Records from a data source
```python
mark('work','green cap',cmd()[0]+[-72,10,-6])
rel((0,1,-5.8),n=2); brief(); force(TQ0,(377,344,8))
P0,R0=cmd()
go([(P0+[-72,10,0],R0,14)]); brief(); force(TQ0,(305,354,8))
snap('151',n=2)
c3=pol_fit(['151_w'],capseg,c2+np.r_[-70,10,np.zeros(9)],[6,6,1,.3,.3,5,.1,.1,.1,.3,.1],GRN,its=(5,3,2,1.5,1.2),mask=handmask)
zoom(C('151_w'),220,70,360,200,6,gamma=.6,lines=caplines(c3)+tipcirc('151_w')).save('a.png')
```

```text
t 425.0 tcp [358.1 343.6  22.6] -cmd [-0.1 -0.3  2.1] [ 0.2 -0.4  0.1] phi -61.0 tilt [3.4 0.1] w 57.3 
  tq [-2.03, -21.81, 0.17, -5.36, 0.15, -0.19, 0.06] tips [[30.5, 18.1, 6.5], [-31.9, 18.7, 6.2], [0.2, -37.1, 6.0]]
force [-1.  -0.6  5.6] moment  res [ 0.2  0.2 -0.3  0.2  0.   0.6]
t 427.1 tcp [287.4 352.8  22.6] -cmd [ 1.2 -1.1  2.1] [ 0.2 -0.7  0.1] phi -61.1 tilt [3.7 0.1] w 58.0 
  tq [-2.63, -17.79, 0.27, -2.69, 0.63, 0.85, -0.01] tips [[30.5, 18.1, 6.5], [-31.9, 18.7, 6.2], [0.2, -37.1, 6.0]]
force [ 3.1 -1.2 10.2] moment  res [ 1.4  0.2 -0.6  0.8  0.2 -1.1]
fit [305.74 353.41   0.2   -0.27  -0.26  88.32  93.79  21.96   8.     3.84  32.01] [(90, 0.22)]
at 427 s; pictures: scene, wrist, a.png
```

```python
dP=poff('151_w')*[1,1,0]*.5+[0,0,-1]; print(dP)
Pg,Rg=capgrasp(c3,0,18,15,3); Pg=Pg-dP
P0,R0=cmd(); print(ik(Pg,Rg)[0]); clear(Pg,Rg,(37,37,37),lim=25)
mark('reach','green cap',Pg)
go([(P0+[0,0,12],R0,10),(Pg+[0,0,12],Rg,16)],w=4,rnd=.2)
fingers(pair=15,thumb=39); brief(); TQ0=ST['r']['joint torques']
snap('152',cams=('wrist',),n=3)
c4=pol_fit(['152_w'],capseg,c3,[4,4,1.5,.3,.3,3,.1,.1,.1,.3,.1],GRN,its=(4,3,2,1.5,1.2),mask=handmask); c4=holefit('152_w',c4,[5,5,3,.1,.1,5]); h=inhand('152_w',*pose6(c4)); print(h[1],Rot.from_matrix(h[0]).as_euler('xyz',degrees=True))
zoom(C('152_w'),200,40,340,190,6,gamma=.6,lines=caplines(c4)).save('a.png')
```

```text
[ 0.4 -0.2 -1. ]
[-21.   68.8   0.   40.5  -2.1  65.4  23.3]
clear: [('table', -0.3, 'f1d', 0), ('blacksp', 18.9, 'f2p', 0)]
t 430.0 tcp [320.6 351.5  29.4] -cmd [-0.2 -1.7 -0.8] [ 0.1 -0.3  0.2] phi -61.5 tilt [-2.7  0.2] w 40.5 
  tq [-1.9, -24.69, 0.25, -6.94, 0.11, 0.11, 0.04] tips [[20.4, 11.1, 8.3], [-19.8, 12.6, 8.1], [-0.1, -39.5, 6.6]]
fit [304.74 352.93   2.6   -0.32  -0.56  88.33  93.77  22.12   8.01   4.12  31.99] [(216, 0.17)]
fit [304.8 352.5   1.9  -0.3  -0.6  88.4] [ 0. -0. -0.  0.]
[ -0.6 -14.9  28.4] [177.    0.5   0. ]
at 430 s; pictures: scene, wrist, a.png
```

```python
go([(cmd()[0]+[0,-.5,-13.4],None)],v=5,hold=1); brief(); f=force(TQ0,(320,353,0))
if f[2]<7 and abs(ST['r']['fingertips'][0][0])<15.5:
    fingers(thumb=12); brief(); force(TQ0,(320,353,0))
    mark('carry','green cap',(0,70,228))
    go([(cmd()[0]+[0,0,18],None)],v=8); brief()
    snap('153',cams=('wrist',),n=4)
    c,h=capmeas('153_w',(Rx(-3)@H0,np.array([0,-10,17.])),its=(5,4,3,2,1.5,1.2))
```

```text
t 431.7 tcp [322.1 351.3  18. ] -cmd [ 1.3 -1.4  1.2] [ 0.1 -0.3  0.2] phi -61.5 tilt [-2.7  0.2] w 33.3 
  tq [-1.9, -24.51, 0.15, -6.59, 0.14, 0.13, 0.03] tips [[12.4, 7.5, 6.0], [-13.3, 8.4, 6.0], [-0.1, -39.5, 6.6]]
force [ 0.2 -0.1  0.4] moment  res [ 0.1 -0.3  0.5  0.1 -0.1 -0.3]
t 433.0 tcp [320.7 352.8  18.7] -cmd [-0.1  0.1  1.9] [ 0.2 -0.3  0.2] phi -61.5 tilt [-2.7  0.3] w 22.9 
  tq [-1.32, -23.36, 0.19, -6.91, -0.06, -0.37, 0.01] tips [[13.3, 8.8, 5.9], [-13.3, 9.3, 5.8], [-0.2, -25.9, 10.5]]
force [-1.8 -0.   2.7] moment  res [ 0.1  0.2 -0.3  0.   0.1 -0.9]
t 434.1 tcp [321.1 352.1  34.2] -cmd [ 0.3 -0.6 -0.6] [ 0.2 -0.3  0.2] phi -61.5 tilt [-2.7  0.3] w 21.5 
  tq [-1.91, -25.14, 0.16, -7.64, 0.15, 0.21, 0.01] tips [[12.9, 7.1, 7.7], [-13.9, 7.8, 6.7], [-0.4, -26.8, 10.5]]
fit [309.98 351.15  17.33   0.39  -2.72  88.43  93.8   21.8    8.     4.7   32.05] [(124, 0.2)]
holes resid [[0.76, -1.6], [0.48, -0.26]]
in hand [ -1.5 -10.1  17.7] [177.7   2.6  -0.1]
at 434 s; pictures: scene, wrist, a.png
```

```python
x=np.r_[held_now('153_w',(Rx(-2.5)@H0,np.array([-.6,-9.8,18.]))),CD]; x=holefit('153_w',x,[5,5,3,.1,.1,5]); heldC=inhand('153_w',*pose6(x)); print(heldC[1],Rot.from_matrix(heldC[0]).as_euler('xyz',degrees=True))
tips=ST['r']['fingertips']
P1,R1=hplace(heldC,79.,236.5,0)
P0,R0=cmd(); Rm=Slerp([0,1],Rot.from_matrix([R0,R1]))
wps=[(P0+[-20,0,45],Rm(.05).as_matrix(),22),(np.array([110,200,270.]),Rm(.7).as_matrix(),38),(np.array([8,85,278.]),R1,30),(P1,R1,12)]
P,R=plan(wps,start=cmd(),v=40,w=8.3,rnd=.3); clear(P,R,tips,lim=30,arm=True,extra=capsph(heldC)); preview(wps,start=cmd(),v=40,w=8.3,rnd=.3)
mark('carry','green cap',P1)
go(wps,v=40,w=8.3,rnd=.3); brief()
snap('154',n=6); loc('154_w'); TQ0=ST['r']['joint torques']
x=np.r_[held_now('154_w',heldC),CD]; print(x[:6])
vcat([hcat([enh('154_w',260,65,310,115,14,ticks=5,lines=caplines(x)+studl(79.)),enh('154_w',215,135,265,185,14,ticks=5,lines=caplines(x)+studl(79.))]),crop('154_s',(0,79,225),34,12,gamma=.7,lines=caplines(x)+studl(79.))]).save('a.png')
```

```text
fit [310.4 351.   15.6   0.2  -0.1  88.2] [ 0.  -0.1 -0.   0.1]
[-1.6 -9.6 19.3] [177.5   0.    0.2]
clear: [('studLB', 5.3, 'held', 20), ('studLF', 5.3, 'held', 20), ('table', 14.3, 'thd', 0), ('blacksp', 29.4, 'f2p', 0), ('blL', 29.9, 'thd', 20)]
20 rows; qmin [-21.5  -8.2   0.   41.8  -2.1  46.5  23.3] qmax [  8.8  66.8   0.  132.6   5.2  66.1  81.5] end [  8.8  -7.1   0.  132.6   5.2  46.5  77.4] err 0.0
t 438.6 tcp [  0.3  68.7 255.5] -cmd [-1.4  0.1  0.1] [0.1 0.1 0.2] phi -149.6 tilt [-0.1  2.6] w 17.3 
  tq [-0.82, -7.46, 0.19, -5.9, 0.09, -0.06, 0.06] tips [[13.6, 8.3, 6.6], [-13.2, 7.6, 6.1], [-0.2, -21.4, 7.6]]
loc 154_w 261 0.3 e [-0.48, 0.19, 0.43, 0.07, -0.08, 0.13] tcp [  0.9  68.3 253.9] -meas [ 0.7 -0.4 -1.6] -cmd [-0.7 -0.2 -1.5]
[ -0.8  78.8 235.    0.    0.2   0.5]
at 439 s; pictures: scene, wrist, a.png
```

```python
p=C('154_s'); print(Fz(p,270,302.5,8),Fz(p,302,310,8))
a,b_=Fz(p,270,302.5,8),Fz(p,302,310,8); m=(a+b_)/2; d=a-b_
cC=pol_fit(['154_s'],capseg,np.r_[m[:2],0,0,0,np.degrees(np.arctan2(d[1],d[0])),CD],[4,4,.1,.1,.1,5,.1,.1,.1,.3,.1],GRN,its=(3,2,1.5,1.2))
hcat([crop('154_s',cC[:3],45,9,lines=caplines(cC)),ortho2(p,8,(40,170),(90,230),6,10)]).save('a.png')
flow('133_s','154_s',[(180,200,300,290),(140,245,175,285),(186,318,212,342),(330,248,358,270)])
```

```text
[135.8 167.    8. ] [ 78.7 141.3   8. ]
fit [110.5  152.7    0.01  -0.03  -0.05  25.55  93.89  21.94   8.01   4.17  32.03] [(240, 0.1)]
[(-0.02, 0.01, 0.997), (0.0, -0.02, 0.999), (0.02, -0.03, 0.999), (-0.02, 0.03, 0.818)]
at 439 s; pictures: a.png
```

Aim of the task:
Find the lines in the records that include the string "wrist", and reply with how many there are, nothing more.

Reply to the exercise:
6